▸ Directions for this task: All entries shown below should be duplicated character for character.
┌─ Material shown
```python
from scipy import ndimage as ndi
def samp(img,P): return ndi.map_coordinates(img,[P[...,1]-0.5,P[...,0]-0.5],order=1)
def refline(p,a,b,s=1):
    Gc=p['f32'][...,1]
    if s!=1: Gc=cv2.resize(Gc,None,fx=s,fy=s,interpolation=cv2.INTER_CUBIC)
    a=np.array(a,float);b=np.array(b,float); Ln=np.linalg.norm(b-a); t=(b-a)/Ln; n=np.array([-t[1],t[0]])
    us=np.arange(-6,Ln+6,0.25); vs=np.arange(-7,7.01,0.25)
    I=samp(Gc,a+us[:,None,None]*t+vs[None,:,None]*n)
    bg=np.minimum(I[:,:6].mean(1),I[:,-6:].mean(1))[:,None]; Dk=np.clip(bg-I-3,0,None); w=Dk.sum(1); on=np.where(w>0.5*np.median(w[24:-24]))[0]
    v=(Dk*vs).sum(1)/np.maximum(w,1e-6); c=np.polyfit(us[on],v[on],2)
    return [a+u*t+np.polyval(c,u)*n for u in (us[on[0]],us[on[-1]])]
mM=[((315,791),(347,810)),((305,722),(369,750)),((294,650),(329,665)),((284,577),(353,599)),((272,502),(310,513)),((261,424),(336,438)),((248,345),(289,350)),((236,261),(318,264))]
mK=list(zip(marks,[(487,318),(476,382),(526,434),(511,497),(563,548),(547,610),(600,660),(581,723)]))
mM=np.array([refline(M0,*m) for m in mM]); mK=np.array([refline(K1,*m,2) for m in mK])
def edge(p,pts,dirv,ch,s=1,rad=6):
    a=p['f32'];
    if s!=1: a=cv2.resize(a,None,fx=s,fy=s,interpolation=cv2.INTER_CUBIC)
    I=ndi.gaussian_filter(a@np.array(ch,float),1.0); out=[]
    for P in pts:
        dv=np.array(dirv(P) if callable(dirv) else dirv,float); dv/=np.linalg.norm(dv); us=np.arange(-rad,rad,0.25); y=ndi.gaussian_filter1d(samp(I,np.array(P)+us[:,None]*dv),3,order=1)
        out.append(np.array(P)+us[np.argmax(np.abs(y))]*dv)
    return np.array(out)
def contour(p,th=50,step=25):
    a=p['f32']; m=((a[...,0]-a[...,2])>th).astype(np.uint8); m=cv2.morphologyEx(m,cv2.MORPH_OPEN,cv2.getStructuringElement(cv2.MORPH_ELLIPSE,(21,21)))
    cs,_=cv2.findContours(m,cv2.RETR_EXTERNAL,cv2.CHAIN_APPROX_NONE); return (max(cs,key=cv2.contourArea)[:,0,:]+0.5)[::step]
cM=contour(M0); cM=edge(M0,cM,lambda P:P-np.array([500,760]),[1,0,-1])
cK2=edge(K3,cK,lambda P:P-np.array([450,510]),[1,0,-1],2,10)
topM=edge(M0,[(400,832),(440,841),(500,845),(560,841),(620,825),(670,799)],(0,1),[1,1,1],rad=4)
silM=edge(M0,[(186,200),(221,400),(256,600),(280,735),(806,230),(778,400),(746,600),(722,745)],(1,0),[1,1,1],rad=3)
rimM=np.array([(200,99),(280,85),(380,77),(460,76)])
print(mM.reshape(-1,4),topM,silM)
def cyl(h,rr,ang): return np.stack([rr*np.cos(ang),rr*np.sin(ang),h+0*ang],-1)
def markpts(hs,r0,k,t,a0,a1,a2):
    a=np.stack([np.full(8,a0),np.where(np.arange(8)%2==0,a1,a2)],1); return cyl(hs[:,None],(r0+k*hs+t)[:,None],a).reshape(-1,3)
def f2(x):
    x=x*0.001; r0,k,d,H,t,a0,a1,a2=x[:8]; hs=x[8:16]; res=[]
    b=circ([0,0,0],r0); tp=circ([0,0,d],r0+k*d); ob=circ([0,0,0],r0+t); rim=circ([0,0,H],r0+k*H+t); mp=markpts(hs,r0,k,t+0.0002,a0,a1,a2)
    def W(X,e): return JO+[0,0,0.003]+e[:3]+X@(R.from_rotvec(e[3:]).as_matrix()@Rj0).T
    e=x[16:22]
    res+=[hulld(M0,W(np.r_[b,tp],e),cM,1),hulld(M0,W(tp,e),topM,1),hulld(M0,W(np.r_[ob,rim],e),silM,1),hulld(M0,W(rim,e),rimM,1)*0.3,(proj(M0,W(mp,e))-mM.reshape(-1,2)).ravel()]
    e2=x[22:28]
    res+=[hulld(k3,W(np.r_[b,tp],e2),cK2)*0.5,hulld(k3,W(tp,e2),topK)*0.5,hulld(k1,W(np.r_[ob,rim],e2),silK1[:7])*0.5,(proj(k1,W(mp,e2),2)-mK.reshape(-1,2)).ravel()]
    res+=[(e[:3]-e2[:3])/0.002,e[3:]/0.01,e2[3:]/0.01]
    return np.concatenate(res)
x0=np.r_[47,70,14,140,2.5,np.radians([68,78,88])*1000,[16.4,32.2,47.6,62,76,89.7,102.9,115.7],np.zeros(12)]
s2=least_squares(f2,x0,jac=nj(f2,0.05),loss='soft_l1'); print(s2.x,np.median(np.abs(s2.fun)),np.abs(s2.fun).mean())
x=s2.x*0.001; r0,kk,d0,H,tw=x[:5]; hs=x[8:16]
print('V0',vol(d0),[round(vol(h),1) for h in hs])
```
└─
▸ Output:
```python
from scipy import ndimage as ndi
def samp(img,P): return ndi.map_coordinates(img,[P[...,1]-0.5,P[...,0]-0.5],order=1)
def refline(p,a,b,s=1):
    Gc=p['f32'][...,1]
    if s!=1: Gc=cv2.resize(Gc,None,fx=s,fy=s,interpolation=cv2.INTER_CUBIC)
    a=np.array(a,float);b=np.array(b,float); Ln=np.linalg.norm(b-a); t=(b-a)/Ln; n=np.array([-t[1],t[0]])
    us=np.arange(-6,Ln+6,0.25); vs=np.arange(-7,7.01,0.25)
    I=samp(Gc,a+us[:,None,None]*t+vs[None,:,None]*n)
    bg=np.minimum(I[:,:6].mean(1),I[:,-6:].mean(1))[:,None]; Dk=np.clip(bg-I-3,0,None); w=Dk.sum(1); on=np.where(w>0.5*np.median(w[24:-24]))[0]
    v=(Dk*vs).sum(1)/np.maximum(w,1e-6); c=np.polyfit(us[on],v[on],2)
    return [a+u*t+np.polyval(c,u)*n for u in (us[on[0]],us[on[-1]])]
mM=[((315,791),(347,810)),((305,722),(369,750)),((294,650),(329,665)),((284,577),(353,599)),((272,502),(310,513)),((261,424),(336,438)),((248,345),(289,350)),((236,261),(318,264))]
mK=list(zip(marks,[(487,318),(476,382),(526,434),(511,497),(563,548),(547,610),(600,660),(581,723)]))
mM=np.array([refline(M0,*m) for m in mM]); mK=np.array([refline(K1,*m,2) for m in mK])
def edge(p,pts,dirv,ch,s=1,rad=6):
    a=p['f32'];
    if s!=1: a=cv2.resize(a,None,fx=s,fy=s,interpolation=cv2.INTER_CUBIC)
    I=ndi.gaussian_filter(a@np.array(ch,float),1.0); out=[]
    for P in pts:
        dv=np.array(dirv(P) if callable(dirv) else dirv,float); dv/=np.linalg.norm(dv); us=np.arange(-rad,rad,0.25); y=ndi.gaussian_filter1d(samp(I,np.array(P)+us[:,None]*dv),3,order=1)
        out.append(np.array(P)+us[np.argmax(np.abs(y))]*dv)
    return np.array(out)
def contour(p,th=50,step=25):
    a=p['f32']; m=((a[...,0]-a[...,2])>th).astype(np.uint8); m=cv2.morphologyEx(m,cv2.MORPH_OPEN,cv2.getStructuringElement(cv2.MORPH_ELLIPSE,(21,21)))
    cs,_=cv2.findContours(m,cv2.RETR_EXTERNAL,cv2.CHAIN_APPROX_NONE); return (max(cs,key=cv2.contourArea)[:,0,:]+0.5)[::step]
cM=contour(M0); cM=edge(M0,cM,lambda P:P-np.array([500,760]),[1,0,-1])
cK2=edge(K3,cK,lambda P:P-np.array([450,510]),[1,0,-1],2,10)
topM=edge(M0,[(400,832),(440,841),(500,845),(560,841),(620,825),(670,799)],(0,1),[1,1,1],rad=4)
silM=edge(M0,[(186,200),(221,400),(256,600),(280,735),(806,230),(778,400),(746,600),(722,745)],(1,0),[1,1,1],rad=3)
rimM=np.array([(200,99),(280,85),(380,77),(460,76)])
print(mM.reshape(-1,4),topM,silM)
def cyl(h,rr,ang): return np.stack([rr*np.cos(ang),rr*np.sin(ang),h+0*ang],-1)
def markpts(hs,r0,k,t,a0,a1,a2):
    a=np.stack([np.full(8,a0),np.where(np.arange(8)%2==0,a1,a2)],1); return cyl(hs[:,None],(r0+k*hs+t)[:,None],a).reshape(-1,3)
def f2(x):
    x=x*0.001; r0,k,d,H,t,a0,a1,a2=x[:8]; hs=x[8:16]; res=[]
    b=circ([0,0,0],r0); tp=circ([0,0,d],r0+k*d); ob=circ([0,0,0],r0+t); rim=circ([0,0,H],r0+k*H+t); mp=markpts(hs,r0,k,t+0.0002,a0,a1,a2)
    def W(X,e): return JO+[0,0,0.003]+e[:3]+X@(R.from_rotvec(e[3:]).as_matrix()@Rj0).T
    e=x[16:22]
    res+=[hulld(M0,W(np.r_[b,tp],e),cM,1),hulld(M0,W(tp,e),topM,1),hulld(M0,W(np.r_[ob,rim],e),silM,1),hulld(M0,W(rim,e),rimM,1)*0.3,(proj(M0,W(mp,e))-mM.reshape(-1,2)).ravel()]
    e2=x[22:28]
    res+=[hulld(k3,W(np.r_[b,tp],e2),cK2)*0.5,hulld(k3,W(tp,e2),topK)*0.5,hulld(k1,W(np.r_[ob,rim],e2),silK1[:7])*0.5,(proj(k1,W(mp,e2),2)-mK.reshape(-1,2)).ravel()]
    res+=[(e[:3]-e2[:3])/0.002,e[3:]/0.01,e2[3:]/0.01]
    return np.concatenate(res)
x0=np.r_[47,70,14,140,2.5,np.radians([68,78,88])*1000,[16.4,32.2,47.6,62,76,89.7,102.9,115.7],np.zeros(12)]
s2=least_squares(f2,x0,jac=nj(f2,0.05),loss='soft_l1'); print(s2.x,np.median(np.abs(s2.fun)),np.abs(s2.fun).mean())
x=s2.x*0.001; r0,kk,d0,H,tw=x[:5]; hs=x[8:16]
print('V0',vol(d0),[round(vol(h),1) for h in hs])
```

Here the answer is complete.